“His life will never be the one that he dreamed about and worked so hard to achieve. That is a steep price to pay for 20 minutes of action out of his 20 plus years of his life,” laments the father of a son caught, literally, with his pants down, sexually assaulting an unconscious woman that stopped short of full-fledged rape only because he was apprehended by sheer chance. “Action,” mind you, not violence, not assault, sexual or otherwise, not even ungentlemanly conduct, just “events” that had turned his son Brock Turner’s life topsy-turvy, even though he’d got away with a sentence of only six measly months, with nary a word for his hapless victim. If you want to know how it shattered the life of the woman who attended a party at the Stanford University campus in January 2015 and unwittingly became the object of Brock Turner’s lust, how she is still trying to piece it together, just read even a few paragraphs of the 7,244-word gut-wrenching statement she had submitted to the court and then put up on the social news site BuzzFeed since the sentencing last week, from where it has since gone viral. If this is how blind parental love has played out in the United States in the Stanford student Brock Turner’s case over the last one year, then how does one explain a Mumbai socialite blithely describing journalist Tarun Tejpal’s transgressions on a junior colleague as merely a “grave error”? Something “that pricked the bubble of his public image and gave his detractors ammunition to demolish him,” and not a single word spared for the young woman who was not only molested by him (by his own admission, if not in those words), but did not even get the simple apology that is all that she had asked for? [caption id=“attachment_2820274” align=“alignleft” width=“380”] Brock Turner who was guilty in the Stanford rape case. AP[/caption] A couple of months ago,
UK’s The Guardian newspaper had carried an article which in trying to give RK Pachauri’s side of the story in the many cases of sexual harassment against the former TERI boss, had quoted a blog by another journalist as saying, “Obviously she was leaned on. This is straight out of All the President’s Men. It’s about ‘rat-fucking’. Black politics to undermine Pachauri’s reputation. I can see people using her. But there has to be someone at the head of it.” Anything, but take the woman’s word for it, women in this case. True, we didn’t need these reminders. We know all too well that whichever part of the world you are in, however affluent or educated you may be, rape or sexual assault (in the eyes of the Indian law they are one and the same) is, to too many people, a minor misdemeanour at worst, something for which the “vociferous dragging through the coals.” Tejpal was subjected to what was way beyond the pale, as voiced by the Mumbai socialite
Malavika Sangghvi earlier this week. The tragedy is not just that such things happen and people try to find ways and means to wriggle out of such tight corners any which they can (there is no decent way out unless you take responsibility for your actions, repent what you did and face the music with courage and dignity, without putting blame on the recipient of your unwanted attentions), but the brazenness of it all. More the number of women stepping up to demand justice, more strident has become the attempts to belittle their efforts.
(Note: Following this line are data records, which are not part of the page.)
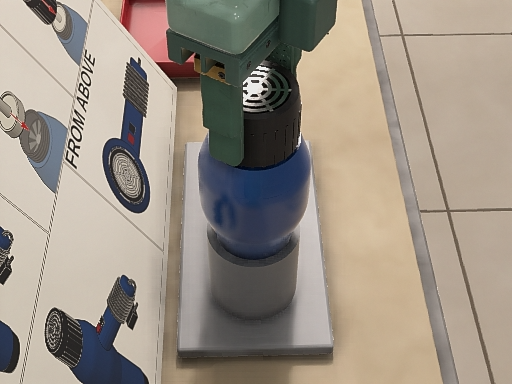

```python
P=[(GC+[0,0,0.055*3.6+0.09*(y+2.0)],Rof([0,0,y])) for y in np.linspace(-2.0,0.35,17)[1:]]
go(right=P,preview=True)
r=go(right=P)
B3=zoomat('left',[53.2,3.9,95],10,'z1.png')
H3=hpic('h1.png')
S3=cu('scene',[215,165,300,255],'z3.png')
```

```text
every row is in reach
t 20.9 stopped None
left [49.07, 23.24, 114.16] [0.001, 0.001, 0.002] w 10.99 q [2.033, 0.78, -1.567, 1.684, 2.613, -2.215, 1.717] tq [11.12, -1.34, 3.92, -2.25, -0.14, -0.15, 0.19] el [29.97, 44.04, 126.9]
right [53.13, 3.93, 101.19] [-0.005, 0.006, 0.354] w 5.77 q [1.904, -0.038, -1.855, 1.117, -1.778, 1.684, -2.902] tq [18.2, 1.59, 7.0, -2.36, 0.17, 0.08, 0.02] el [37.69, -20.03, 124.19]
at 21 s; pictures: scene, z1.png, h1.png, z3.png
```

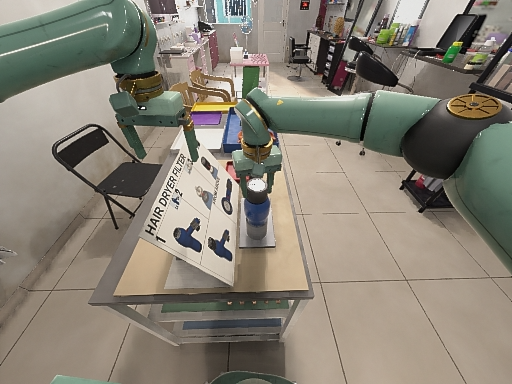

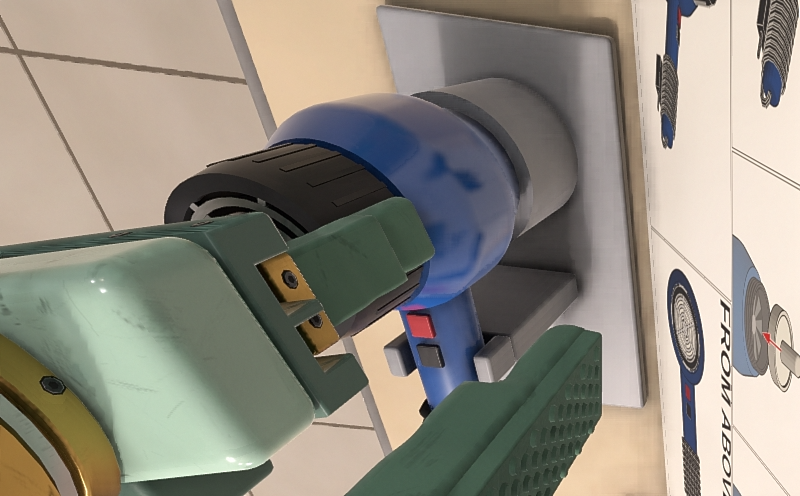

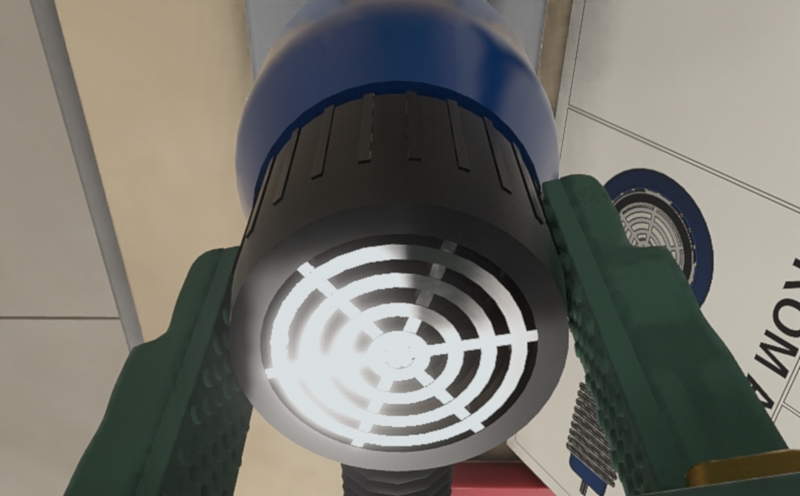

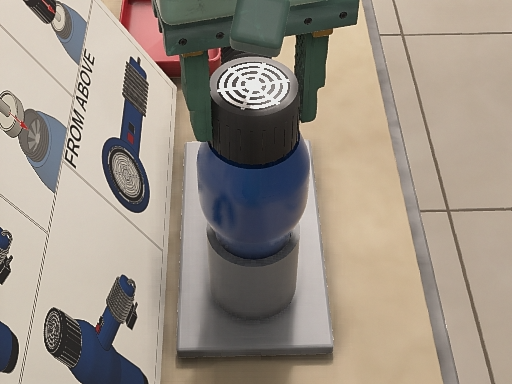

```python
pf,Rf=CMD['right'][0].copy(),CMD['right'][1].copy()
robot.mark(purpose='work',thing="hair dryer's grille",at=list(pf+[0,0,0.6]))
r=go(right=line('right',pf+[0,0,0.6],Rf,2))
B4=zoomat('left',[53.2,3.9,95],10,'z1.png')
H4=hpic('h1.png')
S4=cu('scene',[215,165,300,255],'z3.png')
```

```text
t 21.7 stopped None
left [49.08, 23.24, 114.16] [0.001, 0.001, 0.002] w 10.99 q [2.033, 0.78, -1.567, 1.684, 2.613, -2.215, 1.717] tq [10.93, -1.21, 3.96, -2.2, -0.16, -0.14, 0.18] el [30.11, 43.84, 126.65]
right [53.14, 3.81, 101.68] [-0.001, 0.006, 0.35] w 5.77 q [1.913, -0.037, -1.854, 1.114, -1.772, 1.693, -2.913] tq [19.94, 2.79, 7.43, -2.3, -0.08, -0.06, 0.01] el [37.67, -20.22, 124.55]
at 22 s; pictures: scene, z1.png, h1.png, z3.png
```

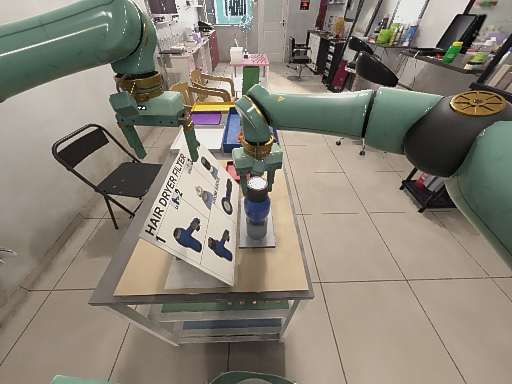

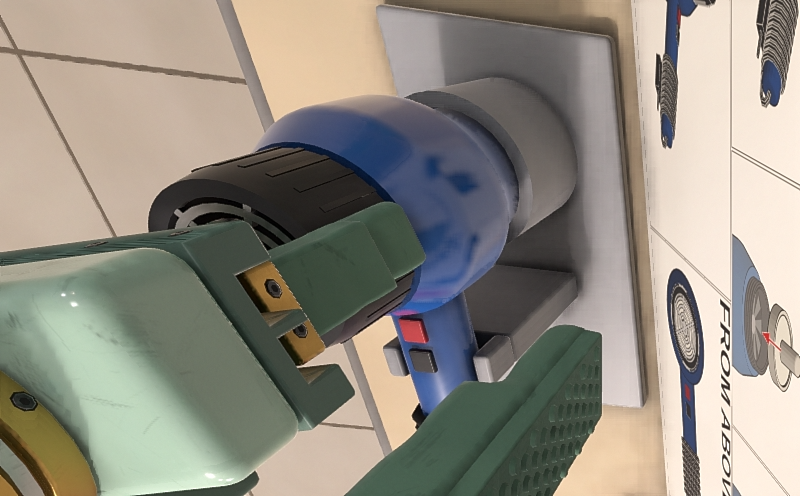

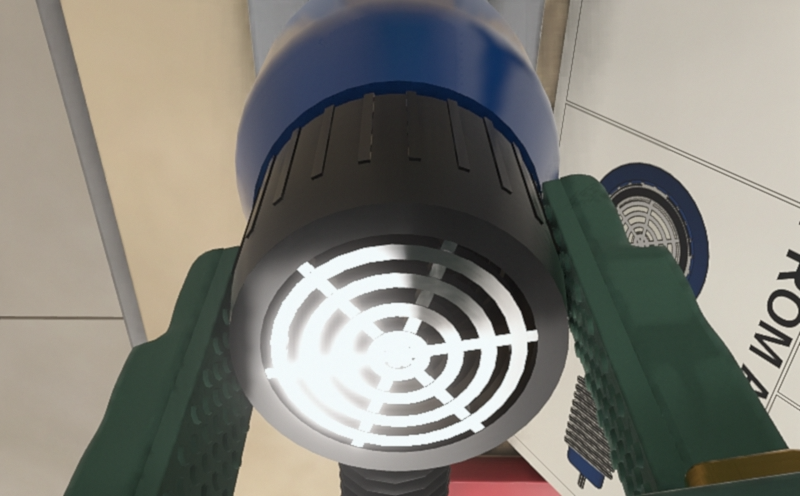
More the victims of rape or sexual assault forcing such issues out in the open, naming names and giving explicit details of the wrong done to them, more is the attempt to dismiss such atrocities as “untoward incidents” (vide Tarun Tejpal in his letter to his colleagues) or explain them away as the fell effects of the scourge of alcohol (as Brock Turner and his father have, to great success with the judge pronouncing a sentence of mere six months even though it could have been as many as 14 years) or more is the attempt to belittle the women and their morals. His father wasn’t the only one who felt Brock Turner’s “20 minutes of action” should not be taken out of proportion, the loss of his place in the university’s swimming team and the scholarship that came with it was punishment enough they felt. While “there are more and more takers” for rehabilitating Tarun Tejpal, insists Malavika Sangghvi, even before the courts have come to any conclusion. In a world where a Donald Trump can become the US Presidential hopeful by making mean, bitchy, distasteful comments against Muslims, Mexicans and other minorities, in a world where people’s representatives can proclaim a “Muslim-mukt Bharat” as a legitimate political goal, in a world where politicians can be seen seething with righteous indignation for a family going unpunished for possessing mutton that had mysteriously turned into beef, disrespect for women’s rights does seem par for the course. But this is also the time to make a stand and draw the line in the sand, to protest each and every small indignity, to fight back against every sexist joke, any snide remark about what women wear, when and where they go and what they eat or drink. With the world turning dangerously conservative, with political correctness being sneered at, letting any anti-woman go uncontested is the most regressive act you can do today.
More the victims of rape or sexual assault forcing such issues out in the open, more is the attempt to dismiss such atrocities as “untoward incidents”
Advertisement
End of Article


)

)
)
)
)
)
)
)
)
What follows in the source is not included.